İki Kere Yabancı” adlı sergi, Lozan Barış Anlaşması’ndan sonra milyonlarca insanın hayatını değiştiren günleri yeniden gözler önüne seriyor. Serginin organizatörlerinden Marmara Üniversitesi Uluslararası İlişkiler Bölümü Öğretim Üyesi Profesör Doktor Ayhan Aktar’a göre mübadele yine de Türklerin gözünde hep bir tabu olarak kaldı. Modern tarih kitapları Anadolu’daki 1 milyon 200 bin Rum ve Yunanistan’daki 400 bin Müslüman’ın değişimini öngören mübadeleye yalnızca bir-iki paragraf ayırdı. Yıllarca engellenen tartışmaların artık engellenemediğini söyleyen Aktar, serginin de bu tartışmaların bir parçası olduğuna işaret ediyor.

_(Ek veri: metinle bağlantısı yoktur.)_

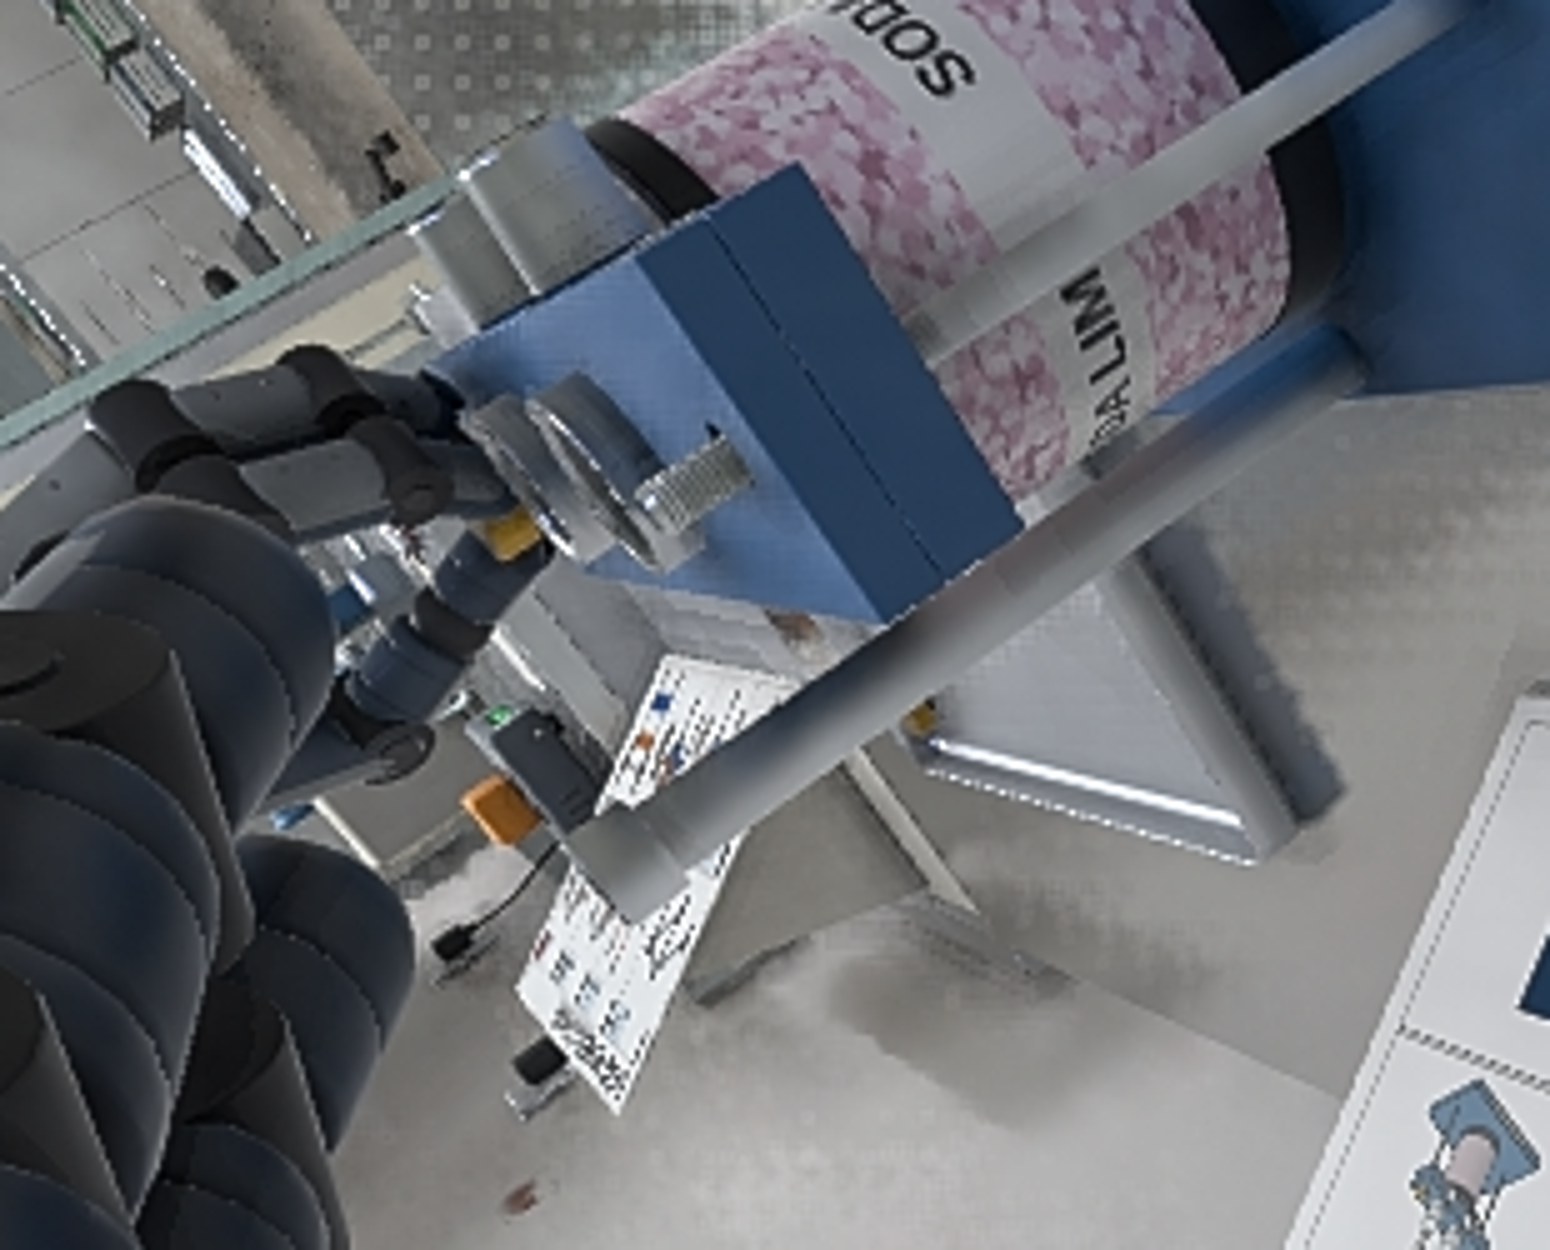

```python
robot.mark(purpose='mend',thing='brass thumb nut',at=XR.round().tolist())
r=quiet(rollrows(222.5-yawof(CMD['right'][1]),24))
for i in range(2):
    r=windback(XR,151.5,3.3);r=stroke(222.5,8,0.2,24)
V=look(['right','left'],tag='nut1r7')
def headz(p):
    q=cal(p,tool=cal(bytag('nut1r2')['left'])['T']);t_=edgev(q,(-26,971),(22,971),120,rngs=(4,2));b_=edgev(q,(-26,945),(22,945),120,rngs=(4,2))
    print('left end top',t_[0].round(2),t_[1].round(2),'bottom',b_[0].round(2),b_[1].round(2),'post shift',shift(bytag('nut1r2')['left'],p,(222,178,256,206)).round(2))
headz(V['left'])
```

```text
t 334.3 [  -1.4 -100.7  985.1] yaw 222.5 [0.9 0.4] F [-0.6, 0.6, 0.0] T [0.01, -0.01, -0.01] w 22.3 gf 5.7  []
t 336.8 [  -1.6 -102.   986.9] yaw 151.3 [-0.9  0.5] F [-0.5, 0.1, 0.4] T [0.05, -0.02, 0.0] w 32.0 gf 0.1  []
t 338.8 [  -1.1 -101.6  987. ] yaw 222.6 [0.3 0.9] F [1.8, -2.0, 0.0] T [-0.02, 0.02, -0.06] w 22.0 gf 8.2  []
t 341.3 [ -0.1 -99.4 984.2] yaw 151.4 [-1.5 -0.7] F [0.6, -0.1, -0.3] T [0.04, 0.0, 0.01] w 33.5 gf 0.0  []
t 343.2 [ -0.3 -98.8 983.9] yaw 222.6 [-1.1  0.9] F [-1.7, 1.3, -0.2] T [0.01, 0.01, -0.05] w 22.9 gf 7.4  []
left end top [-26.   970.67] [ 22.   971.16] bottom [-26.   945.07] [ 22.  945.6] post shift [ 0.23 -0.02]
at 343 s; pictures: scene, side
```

Sergiyle aynı adı taşıyan ve dönemin arşiv ses ve görüntülerinden oluşan belgesel film, Türkler ve Rumlar arasında olduğu gibi 20’nci yüzyılın diğer zorunlu göçlerinden örnekler veriyor, mağdurların yaşadığı dramı anlatıyor.
Sergide gösterilen belgeselin yönetmeni Andreas Apostolidis, filmi hazırlamak için 105 kişiyle söyleşi yapmış. Röportaj yapılan bu kişilerin neredeyse tamamının ortak deneyimi, mübadele yüzünden yeni ülkelerinde dışlanmaları olmuş. Apostolidis bu ortak deneyimin, Türklerle Yunanlıları yakınlaştırdığını savunuyor.
Muhacirlerin sorunlarının sonraki nesillerde de devam ettiğine dikkati çeken Apostolidis, “İki taraftan insanlar da, bugün yaşadıkları yere değil ama 60 yıl önce, yüz yıl önce ailelerinin yaşadıkları ülkelere ‘yurt’ diyor,” diye konuşuyor.
Türkler ve Yunanlılar geçen yüzyılda zaman zaman savaşın eşiğine kadar geldi. En son savaş hali, 1996’daki Kardak Krizi sırasında yaşandı. 21’inci yüzyılın üzerinden 12 yıl geçti ve bu yüzyıl iki ülke arasında yakınlaşmayla anılıyor.
Sergi çalışanlarından Leonidas Liamabeys, ortak geçmişin Türkler tarafından da paylaşılıyor olmasından memnun. Liamabeys “İki Kere Yabancı” sergisinin Kıbrıs’a ve ardından da Atina’ya gideceğini söylüyor. “Geçmişi unutarak ilerleyemeyiz” diyen Liamabeys geçmişin hiçbir şekilde hafızalardan silinemeyeceğini belirtiyor.
Türk ziyaretçiler geçmişlerini öğrenmek istedikleri bu sergiye büyük ilgi gösterdi. “Kültürümüzün önemli bir kısmını kaybettik” diyen bir İstanbullu ziyaretçi, Rumlar, Ermeniler ve Yahudilerle aynı semtte büyüdüğünü, ama zamanla gençlerin semte göçtüğünü bu arada zamana direnen eski neslin semtde kaldığını söylüyor.
Ekonomik kriz yüzünden son dönemde çok sayıda Yunan vatandaşı Türkiye’ye çalışmaya gidiyor. Sergiyi gezen Atinalı Maria da onlardan biri. Sergiyi birkaç yıl önce görseydi çok şaşıracağını söyleyen Maria, artık Türkiye’nin bu tarz girişimlere öncülük ettiğini söylüyor.
“İki Kere Yabancı” sergisi, mübadele yüzünden iki ülkenin kaybolan kültürlerini ve geleneklerini yansıtsa da, sergiden dışarı adım attığınızda İstanbul’da çok şeyin değiştiğini görmek mümkün. Sergi binasından birkaç adım ötede İstanbullu Rumlar, Türkler ve İstanbul’a çalışmaya gelen Yunan vatandaşları, Pazar ve Pazartesi günleri Büyük Perhiz festivalini kutladı. Hristiyan inancına göre Paskalya bayramına kadar herhangi bir et veya hayvansal ürünün yenmeyeceği ve yaklaşık 40 günlük sürece Büyük Perhiz deniyor. Belki yüz yıl önce Türkiye’de bu festivale binlerce kişi katılacaktı, ama on yıl önce böyle bir festivalin Türkiye’de düzenlenmesi kimsenin aklına gelmezdi.